A medida que el consumismo y la tecnología continúan aumentando y arraigándose en todo el mundo, la cuestión de encontrar significado a las infinitas cantidades de entretenimiento vacío se convierte en una cuestión aún más importante. Las redes sociales, el sensacionalismo y los reality shows se han apoderado de la sociedad durante las últimas décadas, creando una era en la que las personas buscan constantemente entretenerse. Esta búsqueda activa de entretenimiento no viene acompañada del deseo de adquirir realmente algo de los medios consumidos, sino de una forma ahora aparentemente instintiva de distracción. A través de la devoradora ola de escapismo que ha infestado a estas últimas generaciones, las obras de sustancia real, medios con alma real, han quedado en un segundo plano, ya que esta búsqueda continua de entretenimiento no deja espacio para un verdadero pensamiento analítico.
Aunque regularmente nos empujan a la garganta todo tipo de medios, nos guste o no, no sería justo decir que todos y cada uno de estos trabajos son absolutamente superficiales. Todavía hay algo de luz en este pozo de distracción tan profundo que hemos creado. Sin embargo, si te tomas un momento para asimilar lo que consumes, si realmente analizas la información que te brindan, descubrirás que la mayoría de las veces no ofrece espacio para el pensamiento crítico ni introduce ningún tipo de significado o sustancia en tu vida. El entretenimiento ahora se crea en masa y casi exclusivamente para el consumo activo y pasivo.
Un excelente ejemplo de estas tendencias escapistas siempre presentes es el de lo que el “booktok” y las redes sociales han popularizado en el mundo literario. Tiktok está lleno de reseñas, recomendaciones y opiniones en la literatura. Es importante señalar que existen alguno Grandes creadores con muchas ideas filosóficas, reflexivas y útiles. Sin embargo, el contenido que siempre permanece con las interacciones más altas es el de los creadores que exploran la literatura creada para el consumo masivo con poca o ninguna necesidad de pensar más allá o más profundamente que lo que se encuentra simplemente en las páginas leídas. Me gusta pensar en estos libros como el equivalente a pasar horas navegando por las redes sociales, donde consumes una gran cantidad de información superficial y sin sentido que te brindan, solo para no volver a pensar en ella.
Para aquellos que todavía dudan de que esto esté sucediendo realmente, probé un pequeño experimento con algunas personas en el campus.
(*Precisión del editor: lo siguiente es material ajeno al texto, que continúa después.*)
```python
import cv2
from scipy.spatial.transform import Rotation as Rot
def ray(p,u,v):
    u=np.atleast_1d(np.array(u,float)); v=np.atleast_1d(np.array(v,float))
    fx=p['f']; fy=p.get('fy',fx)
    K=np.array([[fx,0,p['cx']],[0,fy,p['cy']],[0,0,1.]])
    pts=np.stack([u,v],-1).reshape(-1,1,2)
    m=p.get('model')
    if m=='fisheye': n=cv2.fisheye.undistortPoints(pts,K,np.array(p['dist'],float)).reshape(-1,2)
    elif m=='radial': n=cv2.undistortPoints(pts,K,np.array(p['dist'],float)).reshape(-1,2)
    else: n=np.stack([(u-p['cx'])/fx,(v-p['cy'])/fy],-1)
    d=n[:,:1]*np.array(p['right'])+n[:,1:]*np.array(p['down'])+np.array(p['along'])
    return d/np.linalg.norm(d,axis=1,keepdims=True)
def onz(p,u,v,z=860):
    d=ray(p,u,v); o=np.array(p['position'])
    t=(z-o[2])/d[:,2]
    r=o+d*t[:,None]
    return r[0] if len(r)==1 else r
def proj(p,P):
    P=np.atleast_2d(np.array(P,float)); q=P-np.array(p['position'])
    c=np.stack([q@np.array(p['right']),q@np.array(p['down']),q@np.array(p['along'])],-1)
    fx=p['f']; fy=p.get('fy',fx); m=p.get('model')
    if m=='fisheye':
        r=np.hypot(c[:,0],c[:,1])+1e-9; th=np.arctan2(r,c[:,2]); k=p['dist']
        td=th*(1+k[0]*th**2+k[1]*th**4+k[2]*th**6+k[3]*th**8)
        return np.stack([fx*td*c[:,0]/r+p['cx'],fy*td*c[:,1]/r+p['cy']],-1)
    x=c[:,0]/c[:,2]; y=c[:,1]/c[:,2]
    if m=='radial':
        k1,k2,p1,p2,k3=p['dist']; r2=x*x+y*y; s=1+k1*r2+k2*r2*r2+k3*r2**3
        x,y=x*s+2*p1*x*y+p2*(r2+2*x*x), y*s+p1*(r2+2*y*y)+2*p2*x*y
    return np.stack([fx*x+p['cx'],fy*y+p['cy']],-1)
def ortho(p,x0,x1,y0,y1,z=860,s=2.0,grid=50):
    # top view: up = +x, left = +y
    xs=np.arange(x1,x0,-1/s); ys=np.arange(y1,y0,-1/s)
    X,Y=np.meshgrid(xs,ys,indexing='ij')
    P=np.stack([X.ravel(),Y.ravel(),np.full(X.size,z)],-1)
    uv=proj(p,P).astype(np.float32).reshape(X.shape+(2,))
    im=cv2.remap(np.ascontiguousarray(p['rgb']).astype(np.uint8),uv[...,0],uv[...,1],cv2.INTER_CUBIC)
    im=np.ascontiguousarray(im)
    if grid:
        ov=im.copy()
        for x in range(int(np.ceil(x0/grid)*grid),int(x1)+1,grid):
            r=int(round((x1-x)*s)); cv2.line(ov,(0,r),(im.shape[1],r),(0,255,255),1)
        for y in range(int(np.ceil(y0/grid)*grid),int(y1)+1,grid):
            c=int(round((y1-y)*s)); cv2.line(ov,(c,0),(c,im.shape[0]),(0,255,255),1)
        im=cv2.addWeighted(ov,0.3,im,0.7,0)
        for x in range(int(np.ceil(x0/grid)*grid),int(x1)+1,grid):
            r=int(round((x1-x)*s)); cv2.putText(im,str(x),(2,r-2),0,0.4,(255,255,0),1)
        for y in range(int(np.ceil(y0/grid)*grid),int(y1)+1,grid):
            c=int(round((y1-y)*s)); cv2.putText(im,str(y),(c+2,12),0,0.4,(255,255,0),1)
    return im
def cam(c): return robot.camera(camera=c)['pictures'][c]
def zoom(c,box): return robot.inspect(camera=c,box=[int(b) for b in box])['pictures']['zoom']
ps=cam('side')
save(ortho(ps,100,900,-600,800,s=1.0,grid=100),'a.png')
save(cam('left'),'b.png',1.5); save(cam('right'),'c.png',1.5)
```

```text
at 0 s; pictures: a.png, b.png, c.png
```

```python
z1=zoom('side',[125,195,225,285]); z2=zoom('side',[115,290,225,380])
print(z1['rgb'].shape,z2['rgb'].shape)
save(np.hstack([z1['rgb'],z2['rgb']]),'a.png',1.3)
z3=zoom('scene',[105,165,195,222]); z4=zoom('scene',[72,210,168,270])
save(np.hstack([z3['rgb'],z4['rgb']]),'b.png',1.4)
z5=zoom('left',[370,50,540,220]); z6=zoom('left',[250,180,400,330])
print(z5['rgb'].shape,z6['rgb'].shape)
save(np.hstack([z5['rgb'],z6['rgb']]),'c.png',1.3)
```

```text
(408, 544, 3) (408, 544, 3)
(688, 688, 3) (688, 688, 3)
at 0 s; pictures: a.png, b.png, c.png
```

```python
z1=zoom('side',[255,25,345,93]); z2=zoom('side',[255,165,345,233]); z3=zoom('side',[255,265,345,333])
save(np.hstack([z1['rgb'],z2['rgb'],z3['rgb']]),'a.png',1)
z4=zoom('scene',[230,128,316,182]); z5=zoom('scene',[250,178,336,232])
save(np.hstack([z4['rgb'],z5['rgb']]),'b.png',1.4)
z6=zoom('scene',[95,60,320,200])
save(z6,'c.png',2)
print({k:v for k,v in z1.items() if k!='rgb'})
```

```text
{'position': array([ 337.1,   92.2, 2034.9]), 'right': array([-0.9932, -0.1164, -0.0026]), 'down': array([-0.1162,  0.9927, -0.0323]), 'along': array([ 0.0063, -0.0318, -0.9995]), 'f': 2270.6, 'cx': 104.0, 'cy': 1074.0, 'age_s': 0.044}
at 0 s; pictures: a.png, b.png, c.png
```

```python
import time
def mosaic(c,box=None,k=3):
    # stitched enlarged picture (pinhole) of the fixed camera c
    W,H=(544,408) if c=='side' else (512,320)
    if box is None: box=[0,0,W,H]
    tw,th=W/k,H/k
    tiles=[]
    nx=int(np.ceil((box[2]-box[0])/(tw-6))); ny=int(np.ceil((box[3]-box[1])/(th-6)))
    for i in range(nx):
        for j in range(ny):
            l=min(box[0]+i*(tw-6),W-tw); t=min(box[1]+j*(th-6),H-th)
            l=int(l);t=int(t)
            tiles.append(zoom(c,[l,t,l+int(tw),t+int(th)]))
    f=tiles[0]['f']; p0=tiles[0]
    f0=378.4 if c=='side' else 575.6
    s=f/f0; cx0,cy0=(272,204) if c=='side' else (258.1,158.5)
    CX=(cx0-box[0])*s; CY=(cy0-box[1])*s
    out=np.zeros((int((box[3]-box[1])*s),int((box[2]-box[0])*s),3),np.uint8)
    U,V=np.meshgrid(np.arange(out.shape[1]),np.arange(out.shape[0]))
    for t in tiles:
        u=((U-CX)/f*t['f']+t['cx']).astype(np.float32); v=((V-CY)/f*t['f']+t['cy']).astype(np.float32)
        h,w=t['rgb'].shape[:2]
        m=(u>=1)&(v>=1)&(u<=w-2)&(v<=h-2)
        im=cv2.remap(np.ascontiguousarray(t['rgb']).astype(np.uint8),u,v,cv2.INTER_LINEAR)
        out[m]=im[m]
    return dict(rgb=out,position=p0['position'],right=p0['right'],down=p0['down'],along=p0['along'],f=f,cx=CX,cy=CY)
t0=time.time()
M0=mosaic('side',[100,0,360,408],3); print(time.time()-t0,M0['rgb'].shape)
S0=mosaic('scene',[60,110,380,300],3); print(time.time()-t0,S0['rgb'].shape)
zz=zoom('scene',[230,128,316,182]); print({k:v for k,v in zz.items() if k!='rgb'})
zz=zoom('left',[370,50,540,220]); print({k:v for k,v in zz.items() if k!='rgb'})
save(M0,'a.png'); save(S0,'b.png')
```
Di la siguiente lista de nombres: Annie Ernaux, Mario Vargas Llosa, Colleen Hoover, Svetlana Alexievich. De estas listas, 3 son ganadores del Premio Nobel de Literatura y uno escribe libros románticos tóxicos. Luego pregunté si alguno de estos me resultaba familiar. La mayoría respondió que sólo conocía a Colleen Hoover. Ahora bien, no juzgo el hecho de que la gente no reconozca a los ganadores del Premio Nobel, ya que no todo el mundo está al tanto de estos premios o del mundo literario. Sin embargo, es sumamente atroz que un autor con narrativas débiles y falta de variedad en la trama y los géneros sea más popular y reconocido que aquellos premiados con el mayor logro que uno puede obtener en literatura.
Esta idea no es fácil de digerir, frente a la dura verdad de que todos hemos caído en la trampa del entretenimiento es una realidad bastante desagradable. Sin embargo, lo más importante es poder reconocer nuestros defectos, porque ¿cómo es posible que cambien las cosas si se evita la verdad por miedo a la incomodidad? Ahora más que nunca, es absolutamente necesario pensar dos veces no sólo en los medios que consumes, sino también en por qué los consumes.